Indien men, uittredende in de geest, wordt geconfronteerd met andere geesten of entiteiten, dan is beheersing eveneens zeer belangrijk. Hij, die vreest, erkent zich als de mindere van een andere. Vrees staat niet gelijk met gezond verstand. Als u een demon ontmoet en u erkent de kracht ervan, dan kunt u zonder deze demon te vrezen trachten deze te ontwijken, en zo u dit niet lukt, teruggaan in uw eigen lichaam of de sfeer, waarin u zekerheid vindt. Dit is nuchter handelen en met ge­zond verstand. Zodra u echter wegvlucht in plaats van u eenvoudig te­rug te trekken, erkent u minderwaardigheid en bent u ondergeschikt aan dergelijke krachten.

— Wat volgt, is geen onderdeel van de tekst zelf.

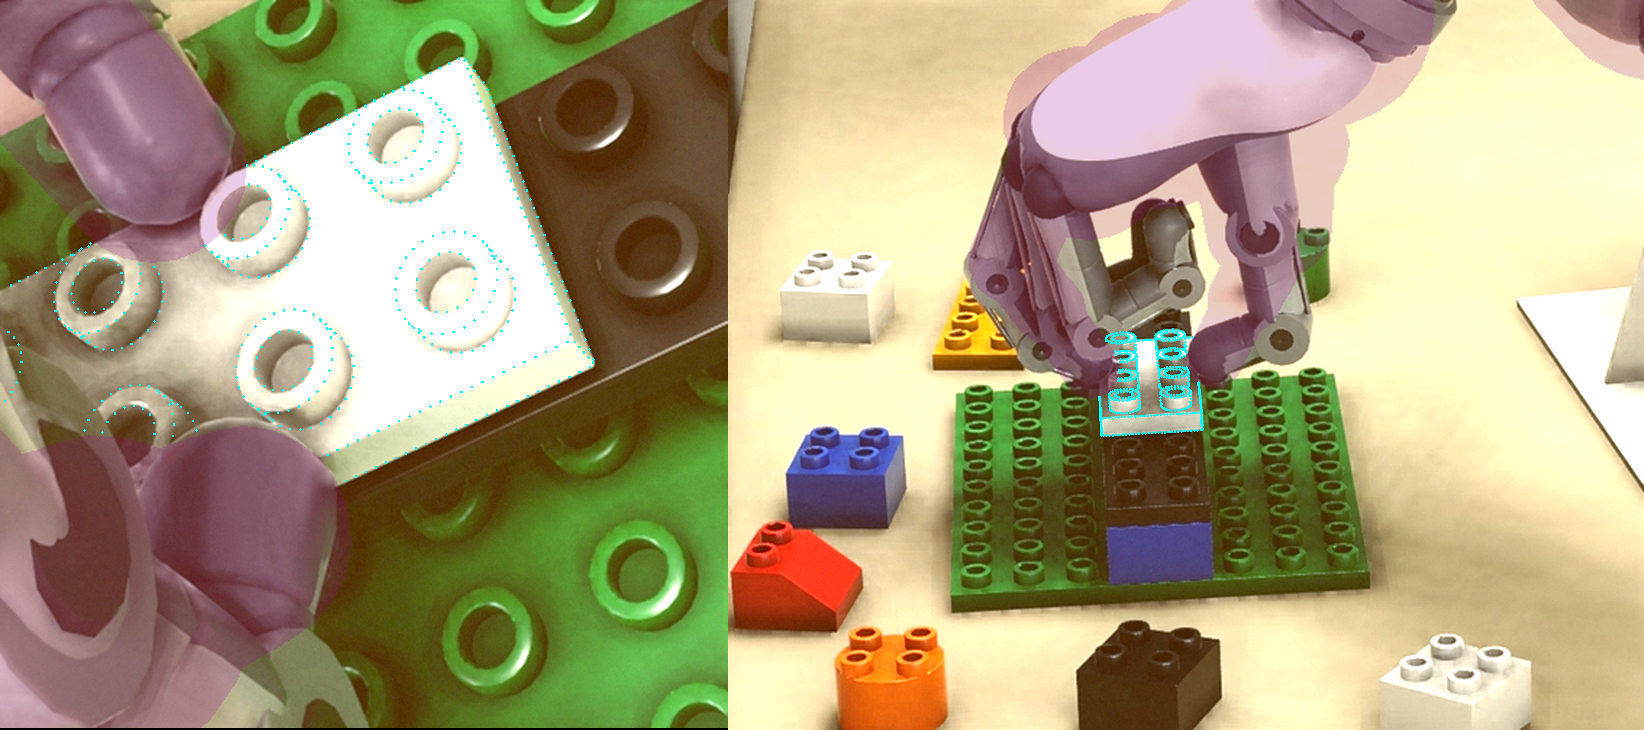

Beheers uzelf dus zo, dat u nimmer langere tijd door schrik wordt be­heerst. Tracht dit in de stof evenzeer te volbrengen als in de geest. Deze gewoonte zal u zeer te stade komen, als u in contact komt met grotere geestelijke waarden uit andere werelden.
Verder wil ik u raden: aanbid geen enkele kracht, maar voel u één met elke kracht, die in uw eigen bewustzijn hoog en edel is. Tracht deze eenheid echter te bereiken binnen het doel, dat u op dat ogenblik nastreeft. Daardoor verkrijgt u, wat men noemt, identificatie met hogere waarden, die niet alleen eigen beheersing alsook beheersing van een deel der krachten van die hogere waarden behelst, maar bovendien het ‘ik’ op de juiste wijze doet opgaan in het grote geheel.

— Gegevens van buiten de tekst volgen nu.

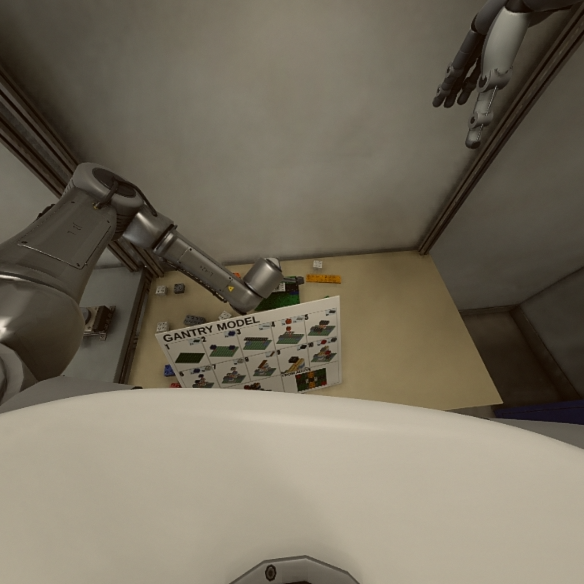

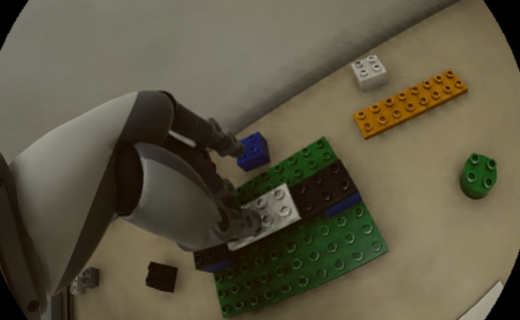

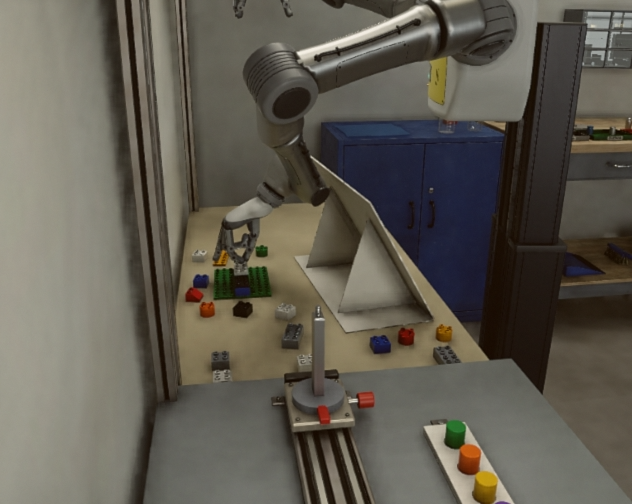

Waar u aarzelt of onzeker bent, moet als regel gelden: leg deze dingen terzijde, laat deze dingen rusten. In uzelf hebt u een bepaalde zekerheid. Als deze zekerheid spreekt en u zegt: “Dit is goed” of “dit is noodzakelijk” of “dit is aanvaardbaar”, ga er dan op af, aarzel dan niet. Ge hebt dan in uzelf het beginsel der beheersing krachtens de overtuiging. Door dit aan te vullen met uw stof­felijke beheersing, de beheersing van eigen geest en de eventuele krach­ten rond u, maakt u het u mogelijk de juiste resultaten te bereiken.
Bedenk dat alle krachten ‑ zowel die der magie, esoterie en van zuiver religieuze waarden als zelfs problemen als gezondheid ‑ van beheersing afhankelijk zijn. Niet uw wereld vormt u, maar u kunt uw wereld vormen, mits ge meester zijt over uzelf. Hoe groter uw meesterschap over uzelf is, hoe sterker uw invloed op de wereld, hoe minder deze wereld uzelf kan schaden.
Ten slotte: Een volledige beheersing van het ‘ik’ impliceert dat dit ‘ik’ meester is over zichzelf en over alle aspecten en effecten, die binnen dit ‘ik’ kunnen optreden. Van buiten is geen aantasting meer mogelijk zonder de toestemming van dit ‘ik’. Er is geen enkele stoffelijke kracht, zelfs niet het verterend atoom, die u iets kan aandoen, indien u volledig beheerst bent. Dood en andere verschijnselen, die natuurlijk schijnen, wijken voor u terug. Zolang het uw eigen wezen betreft en u dit beheerst, bent u meester en kunt u de krachten toelaten u aan te tasten, maar zij zullen u nimmer zonder deze toestemming ook maar beroeren.
Dit geldt eveneens in de geest. Wie zichzelf beheerst, is volkomen onaantastbaar, behalve voor datgene, wat hij zoekt en de kracht, die uit de kern van de schepping zelf ook in hem leeft en hem in stand houdt.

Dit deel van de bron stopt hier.